The report says that ISIS retains between 14,000 and 18,000 members in Iraq and Syria, including about 3,000 foreign fighters. It also retains an extensive, global social media operation to recruit fighters.

In both countries, ISIS fighters carried out targeted assassinations, ambushes, suicide bombings in public places, and set fire to fields of crops, the report said.

The White House did not respond to a request for comment.

The insurgency did not carry out conventional attacks or attempt to take back territory, the report said, instead it sought to wreak havoc and decrease support for government institutions.

In Syria, it also began to reestablish “illicit fundraising capabilities” which the report likened to “taxes” on residents and businesses where it operates, the inspector general found. In Iraq, it was able to establish logistics nodes for coordinating attacks, bolstered by fighters who arrived from Syria following their final territorial defeat in March.

The group is strongest in the Dayr az Zawr province, parts of Raqqah province, and Homs province near Palmyra, the report said.

The report states the drawdown left U.S.-backed Syrian forces ill-prepared to develop trust with local communities and develop human-based intelligence “necessary to confront ISIS resurgent cells and insurgent capabilities in Syria.”

“Despite losing its territorial ‘caliphate,’ the Islamic State in Iraq and Syria (ISIS) solidified its insurgent capabilities in Iraq and was resurging in Syria this quarter,” the report says.

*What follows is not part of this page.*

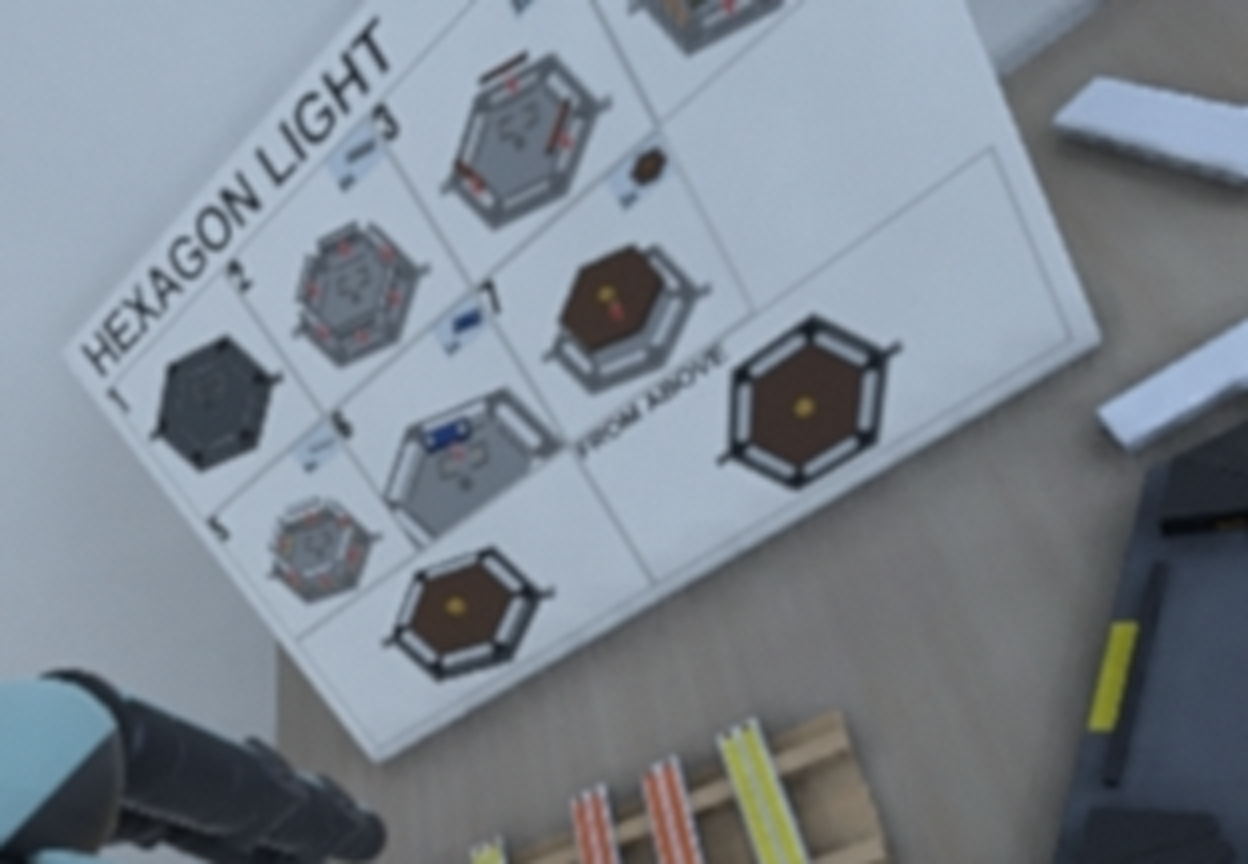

In one massive camp in Syria, Al Hol, the absence of U.S. troops has left Syrian partners without the ability to provide more than minimal security, leading to the “uncontested conditions to spread of ISIS ideology.”

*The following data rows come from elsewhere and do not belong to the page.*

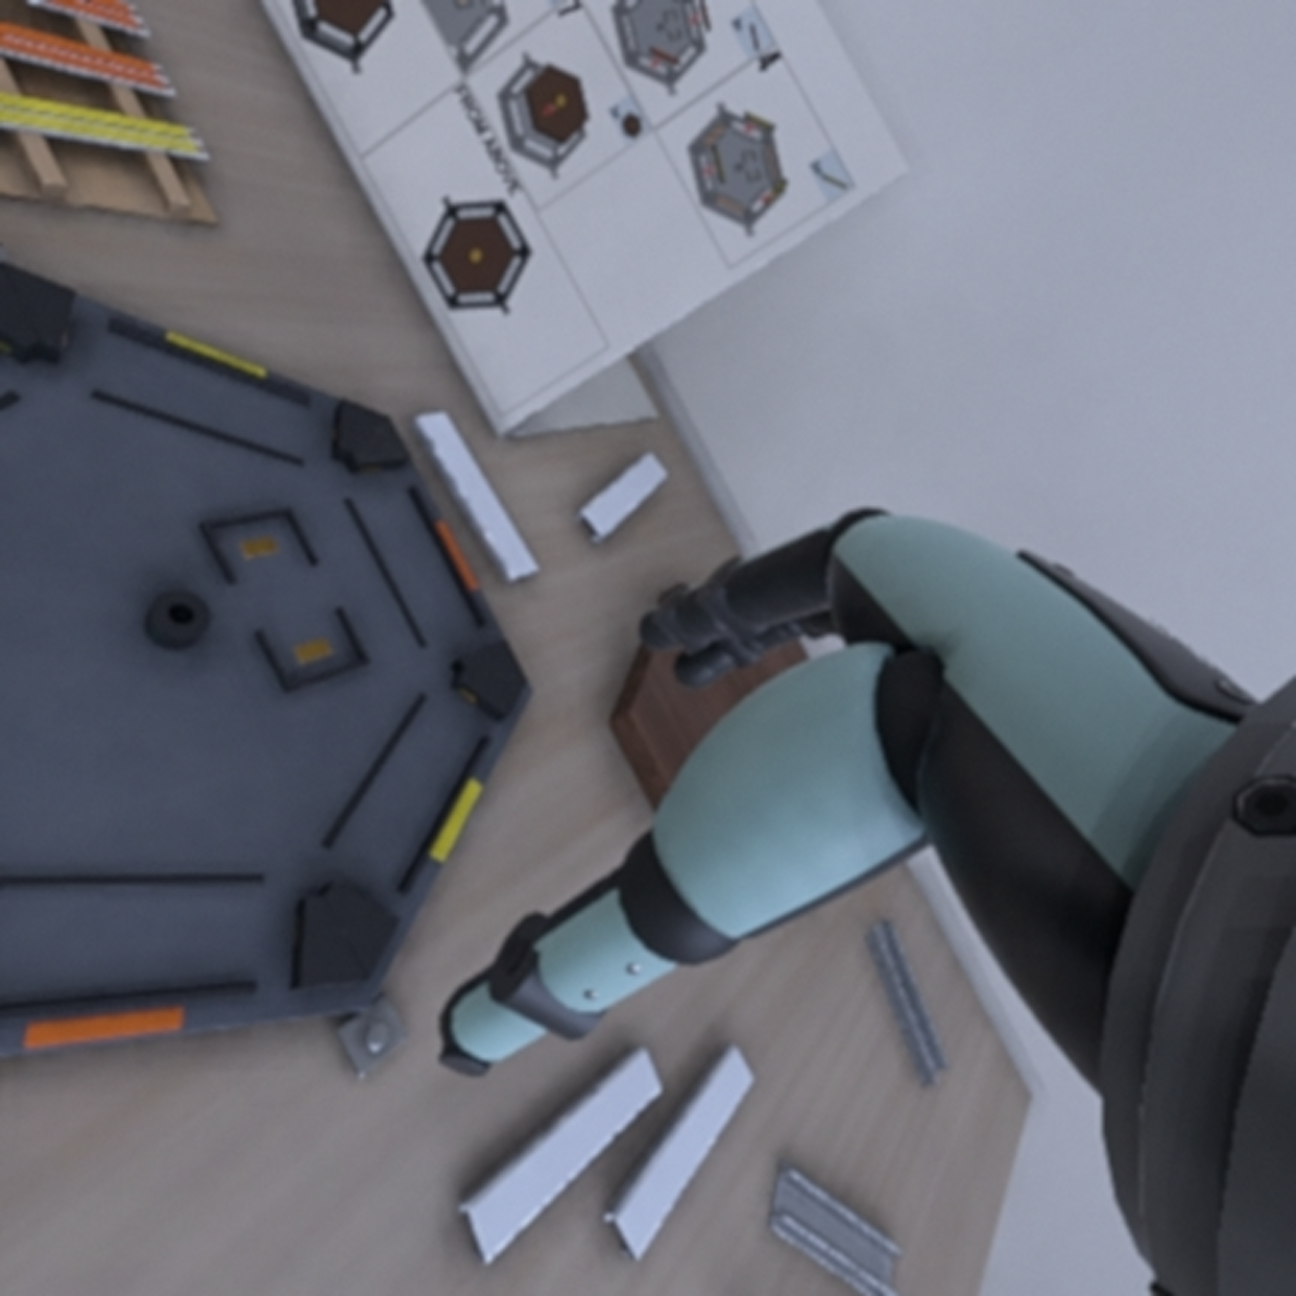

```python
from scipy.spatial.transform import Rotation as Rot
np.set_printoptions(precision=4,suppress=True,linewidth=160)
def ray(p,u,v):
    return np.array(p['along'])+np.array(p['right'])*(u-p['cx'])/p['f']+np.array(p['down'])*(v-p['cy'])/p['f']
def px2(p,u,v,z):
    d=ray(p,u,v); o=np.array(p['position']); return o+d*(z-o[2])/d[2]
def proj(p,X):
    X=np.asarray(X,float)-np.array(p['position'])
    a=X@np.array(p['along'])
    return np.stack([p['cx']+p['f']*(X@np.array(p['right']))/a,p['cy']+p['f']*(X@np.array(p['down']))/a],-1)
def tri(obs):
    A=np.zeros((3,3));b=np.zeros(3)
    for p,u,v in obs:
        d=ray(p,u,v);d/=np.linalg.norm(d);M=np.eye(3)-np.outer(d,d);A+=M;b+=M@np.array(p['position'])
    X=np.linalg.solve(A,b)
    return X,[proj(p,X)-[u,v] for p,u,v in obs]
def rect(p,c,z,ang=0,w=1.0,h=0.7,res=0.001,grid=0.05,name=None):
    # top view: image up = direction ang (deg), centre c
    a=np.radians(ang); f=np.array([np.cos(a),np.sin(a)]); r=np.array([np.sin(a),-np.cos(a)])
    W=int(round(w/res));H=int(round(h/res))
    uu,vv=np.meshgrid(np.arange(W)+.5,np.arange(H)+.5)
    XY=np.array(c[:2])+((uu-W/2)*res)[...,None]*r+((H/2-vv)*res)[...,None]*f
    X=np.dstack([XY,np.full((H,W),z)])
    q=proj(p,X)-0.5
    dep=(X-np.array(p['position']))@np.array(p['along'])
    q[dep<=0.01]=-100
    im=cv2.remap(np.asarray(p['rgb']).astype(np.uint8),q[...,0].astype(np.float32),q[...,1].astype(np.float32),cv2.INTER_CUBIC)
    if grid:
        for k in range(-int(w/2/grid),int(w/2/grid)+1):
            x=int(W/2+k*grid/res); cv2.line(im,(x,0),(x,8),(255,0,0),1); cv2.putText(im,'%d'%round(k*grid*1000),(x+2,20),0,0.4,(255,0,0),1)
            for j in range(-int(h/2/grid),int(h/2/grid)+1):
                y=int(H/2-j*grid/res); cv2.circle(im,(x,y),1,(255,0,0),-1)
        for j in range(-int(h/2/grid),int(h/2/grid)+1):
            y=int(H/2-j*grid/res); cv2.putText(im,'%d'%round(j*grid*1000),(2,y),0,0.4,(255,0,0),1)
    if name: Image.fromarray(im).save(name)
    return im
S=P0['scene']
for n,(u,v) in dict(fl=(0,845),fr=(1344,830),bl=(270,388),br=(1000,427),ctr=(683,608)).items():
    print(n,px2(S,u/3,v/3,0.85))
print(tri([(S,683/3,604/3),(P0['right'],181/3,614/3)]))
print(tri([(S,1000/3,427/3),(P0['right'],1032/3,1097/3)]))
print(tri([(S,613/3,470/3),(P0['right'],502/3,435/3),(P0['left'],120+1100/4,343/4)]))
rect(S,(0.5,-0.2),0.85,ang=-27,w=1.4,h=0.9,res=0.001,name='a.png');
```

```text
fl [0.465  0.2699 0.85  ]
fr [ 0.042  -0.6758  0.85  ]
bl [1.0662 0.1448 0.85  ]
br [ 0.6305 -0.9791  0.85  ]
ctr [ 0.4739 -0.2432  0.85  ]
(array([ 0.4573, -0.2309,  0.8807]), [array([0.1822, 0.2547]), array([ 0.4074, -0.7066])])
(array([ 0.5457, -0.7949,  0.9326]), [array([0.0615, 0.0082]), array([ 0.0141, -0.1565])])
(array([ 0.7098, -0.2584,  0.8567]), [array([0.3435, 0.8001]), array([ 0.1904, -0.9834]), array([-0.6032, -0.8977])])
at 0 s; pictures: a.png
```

“ISIS is likely exploiting the lack of security to enlist new members and re-engage members who have left the battlefield,” the report says.

The withdrawal also limited the U.S. capacity to track the humanitarian situation at the camp, which is home to 70,000 people, two-thirds of which the International Committee of the Red Cross estimates are children.

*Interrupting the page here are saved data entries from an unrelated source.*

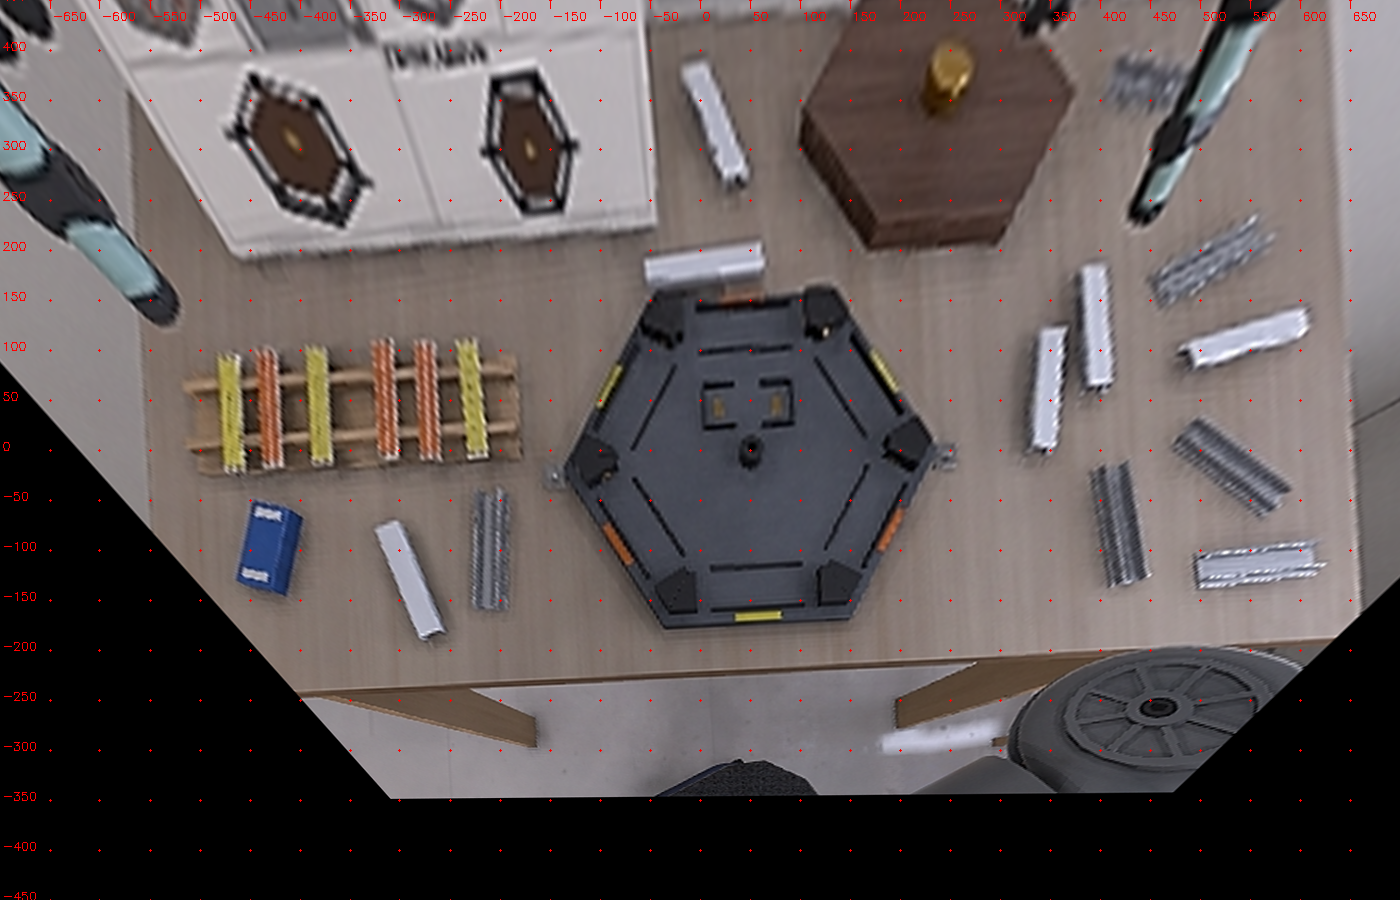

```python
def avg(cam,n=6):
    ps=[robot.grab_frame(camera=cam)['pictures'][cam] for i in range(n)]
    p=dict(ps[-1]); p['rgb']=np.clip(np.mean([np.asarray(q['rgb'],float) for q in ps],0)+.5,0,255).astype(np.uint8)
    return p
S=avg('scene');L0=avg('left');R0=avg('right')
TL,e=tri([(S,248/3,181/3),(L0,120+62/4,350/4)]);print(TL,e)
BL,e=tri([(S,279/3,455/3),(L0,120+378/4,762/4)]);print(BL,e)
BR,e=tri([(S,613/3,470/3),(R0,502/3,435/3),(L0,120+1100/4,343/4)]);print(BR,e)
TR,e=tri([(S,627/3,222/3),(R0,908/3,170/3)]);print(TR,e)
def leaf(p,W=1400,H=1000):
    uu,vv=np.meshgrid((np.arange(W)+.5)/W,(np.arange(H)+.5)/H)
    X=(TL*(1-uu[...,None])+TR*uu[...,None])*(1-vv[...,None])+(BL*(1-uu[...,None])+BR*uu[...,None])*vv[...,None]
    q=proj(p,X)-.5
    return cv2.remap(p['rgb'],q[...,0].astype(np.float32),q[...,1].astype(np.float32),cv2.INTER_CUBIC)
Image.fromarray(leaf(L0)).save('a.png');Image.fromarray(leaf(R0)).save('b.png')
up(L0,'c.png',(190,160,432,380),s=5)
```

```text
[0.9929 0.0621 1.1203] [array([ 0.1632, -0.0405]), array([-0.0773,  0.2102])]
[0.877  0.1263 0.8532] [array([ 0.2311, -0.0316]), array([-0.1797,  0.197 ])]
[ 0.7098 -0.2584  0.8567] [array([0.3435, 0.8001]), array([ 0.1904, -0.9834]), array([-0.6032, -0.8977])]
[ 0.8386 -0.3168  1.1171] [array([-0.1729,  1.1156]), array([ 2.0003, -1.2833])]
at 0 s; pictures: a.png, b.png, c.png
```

The United Nations estimates that 11,000 residents of the camp are relatives of ISIS fighters, and the U.S. military estimates that as many as 45,000 are ISIS supporters.

In the coming months, the U.N. estimates that upwards of 30,000 Iraqi residents at al Hol, primarily women and children, will return to Iraq.

Neither the Department of Defense nor the Department of State responded to a request for comment.

Secretary of State Mike Pompeo said Wednesday he had not read the report, the Wall Street Journal reported, but noted that the administration “is incredibly mindful of the success we’ve had versus ISIS, and the challenge that it continues to present to the world.”